Monday, August 9, 2021

Hot Times In Vermont; Hot Times Globally

This headline pretty well sums up the latest IPCC
climate change report 
The big headlines you'll see today, the long awaited United Nations report/update on the state of climate change was dropped overnight, and as widely expected the news is lousy. 

The UN's Intergovernmental Panel on Climate Change (IPCC) report is a big 3,000 page monster, so I don't think many people have read it in detail yet. 

But reporters have at least gotten through the executive summary, or "Summary For Policy Makers" or whatever, and the headlines are alarming. 

 The UN is calling new IPCC report "code red for humanity."  and that humans are "unequivocally" warming the planet. No hedging there! 

This is an update of the 2013 IPCC report and this one makes more precise, and warmer forecasts regarding the climate than the old document, as USA Today reports. 

As USA TODAY continues:

"According to the report, many of the changes seen in the world's climate are unprecedented in thousands, if not hundreds of thousands of years, and some of the changes set in motion - such as continued sea level rise, - are irreversible over hundreds of thousands of years."

There will be a lot more new and documents coming out of this report leading up to a global climate conference later this year in Geneva, but this teaser from the IPCC is grim. 

The new report, like so many scientists have been saying, says we face a future with even more extreme droughts, flash floods, heat waves, hurricanes and "weather whiplash" in which we go from one extreme to another in a short period of time. 

As the BBC reports, Petteri Taalas, Secretary-General of the World Meteorological Organization said, 'By using sports terms, one could say the atmosphere has been exposed to doping, which  means we have begun observing extremes more often than before."

The report, and the above statement, comes as the world has seen a slew of extreme weather and climate disasters this summer. As the report came out overnight, devastating, deadly, extreme wildfires were roaring through parts of the United States, Canada, Siberia, Greece, Turkey, Italy and other nations. 

The Northern Hemisphere is currently experiencing its hottest summer on record. Yet another intense heat wave is now starting to build in the United States Pacific Northwest and southwestern Canada, where all-time record heat struck in June. 

IMMEDIATE HEAT IN VERMONT

The weather here seems to be keeping in line with the IPCC report, as we gear up for a very hot, humid week and the risk of more potentially locally damaging storms. 

The big story this week will be the heat, with some areas of Vermont likely to have their first official heat wave since June

It turned very warm and humid during the weekend and the heat is turning up starting today. A warm front of sorts was producing some showers and storms near the Canadian border early this morning and this warm front is introducing us to the real heat.

It'll be near 90 every day this week through at least Thursday, maybe Friday.  The high humidity will keep temperatures up at night, so we won't be getting much in the way of relief when we're trying to sleep. 

Few, if any record highs will be broken in this heat wave locally, but it will feel awfully stuffy all week.

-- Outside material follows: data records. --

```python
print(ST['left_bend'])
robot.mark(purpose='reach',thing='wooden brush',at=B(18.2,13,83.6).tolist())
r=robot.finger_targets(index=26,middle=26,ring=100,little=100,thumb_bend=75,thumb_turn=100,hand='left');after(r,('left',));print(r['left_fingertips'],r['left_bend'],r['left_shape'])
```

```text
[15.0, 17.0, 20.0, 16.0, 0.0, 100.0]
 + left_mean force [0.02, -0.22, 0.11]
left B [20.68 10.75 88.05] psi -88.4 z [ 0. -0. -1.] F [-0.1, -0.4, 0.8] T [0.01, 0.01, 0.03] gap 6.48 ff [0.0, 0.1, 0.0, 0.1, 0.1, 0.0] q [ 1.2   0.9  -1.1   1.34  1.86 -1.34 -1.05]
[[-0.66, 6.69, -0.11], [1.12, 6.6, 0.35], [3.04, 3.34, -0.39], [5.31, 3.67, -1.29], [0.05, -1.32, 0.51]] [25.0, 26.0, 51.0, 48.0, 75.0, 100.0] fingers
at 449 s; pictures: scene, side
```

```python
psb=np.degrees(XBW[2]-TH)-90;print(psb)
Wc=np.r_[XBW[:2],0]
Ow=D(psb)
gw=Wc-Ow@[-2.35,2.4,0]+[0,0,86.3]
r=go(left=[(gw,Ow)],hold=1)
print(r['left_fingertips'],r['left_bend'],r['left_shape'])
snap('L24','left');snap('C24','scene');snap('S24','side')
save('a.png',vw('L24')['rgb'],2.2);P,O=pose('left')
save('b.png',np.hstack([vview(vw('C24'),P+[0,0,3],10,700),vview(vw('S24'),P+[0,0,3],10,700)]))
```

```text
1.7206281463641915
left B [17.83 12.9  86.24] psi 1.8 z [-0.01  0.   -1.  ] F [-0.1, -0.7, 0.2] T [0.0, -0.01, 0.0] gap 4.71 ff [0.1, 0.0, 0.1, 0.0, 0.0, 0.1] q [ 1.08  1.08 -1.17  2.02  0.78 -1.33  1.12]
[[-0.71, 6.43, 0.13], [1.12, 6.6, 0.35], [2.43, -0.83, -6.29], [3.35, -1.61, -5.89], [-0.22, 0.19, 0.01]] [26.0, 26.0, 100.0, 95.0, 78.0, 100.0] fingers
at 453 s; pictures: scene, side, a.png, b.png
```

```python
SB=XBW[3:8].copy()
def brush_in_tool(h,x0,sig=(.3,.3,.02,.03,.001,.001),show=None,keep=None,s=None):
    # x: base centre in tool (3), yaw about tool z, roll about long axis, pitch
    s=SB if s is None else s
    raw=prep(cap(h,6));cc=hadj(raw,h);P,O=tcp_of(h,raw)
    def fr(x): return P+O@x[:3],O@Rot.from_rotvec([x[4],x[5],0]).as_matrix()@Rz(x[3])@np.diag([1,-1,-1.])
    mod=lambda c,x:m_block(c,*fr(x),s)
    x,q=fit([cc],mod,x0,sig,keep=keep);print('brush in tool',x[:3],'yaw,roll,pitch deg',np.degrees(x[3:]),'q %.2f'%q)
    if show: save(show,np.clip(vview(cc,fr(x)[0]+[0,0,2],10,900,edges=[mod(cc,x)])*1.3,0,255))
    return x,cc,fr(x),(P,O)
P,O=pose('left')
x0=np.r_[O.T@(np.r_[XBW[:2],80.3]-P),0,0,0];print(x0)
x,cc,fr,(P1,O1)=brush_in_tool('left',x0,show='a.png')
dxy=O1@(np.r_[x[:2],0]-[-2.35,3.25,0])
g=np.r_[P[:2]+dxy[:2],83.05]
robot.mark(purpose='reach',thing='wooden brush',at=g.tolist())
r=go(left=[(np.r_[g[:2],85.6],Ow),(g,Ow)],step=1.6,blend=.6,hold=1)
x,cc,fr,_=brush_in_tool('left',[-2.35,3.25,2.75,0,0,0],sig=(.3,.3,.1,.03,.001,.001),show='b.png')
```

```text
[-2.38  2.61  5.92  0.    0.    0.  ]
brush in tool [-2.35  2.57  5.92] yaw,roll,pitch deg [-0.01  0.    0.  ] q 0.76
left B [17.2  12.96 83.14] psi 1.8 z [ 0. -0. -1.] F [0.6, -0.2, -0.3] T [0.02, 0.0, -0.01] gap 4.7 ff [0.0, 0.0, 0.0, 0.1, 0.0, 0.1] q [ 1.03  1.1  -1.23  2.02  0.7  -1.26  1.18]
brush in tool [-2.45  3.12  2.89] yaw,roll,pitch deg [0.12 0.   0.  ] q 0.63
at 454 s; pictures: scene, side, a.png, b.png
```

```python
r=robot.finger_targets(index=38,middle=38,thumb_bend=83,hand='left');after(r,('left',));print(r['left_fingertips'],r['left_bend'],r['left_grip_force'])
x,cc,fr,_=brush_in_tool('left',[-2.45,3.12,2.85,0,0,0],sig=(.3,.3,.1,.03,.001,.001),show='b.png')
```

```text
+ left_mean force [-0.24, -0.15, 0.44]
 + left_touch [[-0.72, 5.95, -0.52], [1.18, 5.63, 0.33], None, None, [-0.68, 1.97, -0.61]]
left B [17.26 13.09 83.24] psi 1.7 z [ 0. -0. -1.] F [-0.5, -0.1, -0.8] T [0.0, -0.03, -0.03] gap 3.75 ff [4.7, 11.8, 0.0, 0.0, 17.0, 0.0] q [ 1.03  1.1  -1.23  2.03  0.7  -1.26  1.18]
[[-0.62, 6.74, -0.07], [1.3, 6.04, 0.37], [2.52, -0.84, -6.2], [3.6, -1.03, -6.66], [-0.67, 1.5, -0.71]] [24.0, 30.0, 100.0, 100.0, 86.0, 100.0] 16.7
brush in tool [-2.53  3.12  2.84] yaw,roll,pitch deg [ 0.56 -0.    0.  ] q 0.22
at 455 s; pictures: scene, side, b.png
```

The  heat and humidity means the atmosphere is ripe for strong thunderstorms with torrential downpours. However, for the next couple of days anyway, don't expect much in the way of that kind of weather, as there will be few of any triggers to get the storms going.

Yesterday, I had some fears that stalled mountain thunderstorms could cause some local flash floods, but I don't have reports of anything super damaging. Just local spots with driveway washouts, edges of roads a little overrun by water, that type of thing. Those stationary storms did, in the end, get a little push and moved slowly north before dying, so tings weren't so bad.

Any storms that get going today, tomorrow and probably Wednesday afternoon and evening have the potential to be briefly strong, with torrential rains and gusty winds.  But the storms will be very few and far between.

The storms will also probably be what we call "pulse" storms.  They'll pop up really, really fast, give a small area a good dousing, then quickly fall apart again. Most of these will get going over the mountains. 

More organized and widespread storms look like they will appear Thursday and Friday, and there's a chance some could be severe.  We'll get a better handle on whether that happens by around midweek.

Those Thursday and Friday storms will be ahead of a cold front that is expected to give us blessedly much drier and cooler weather next weekend.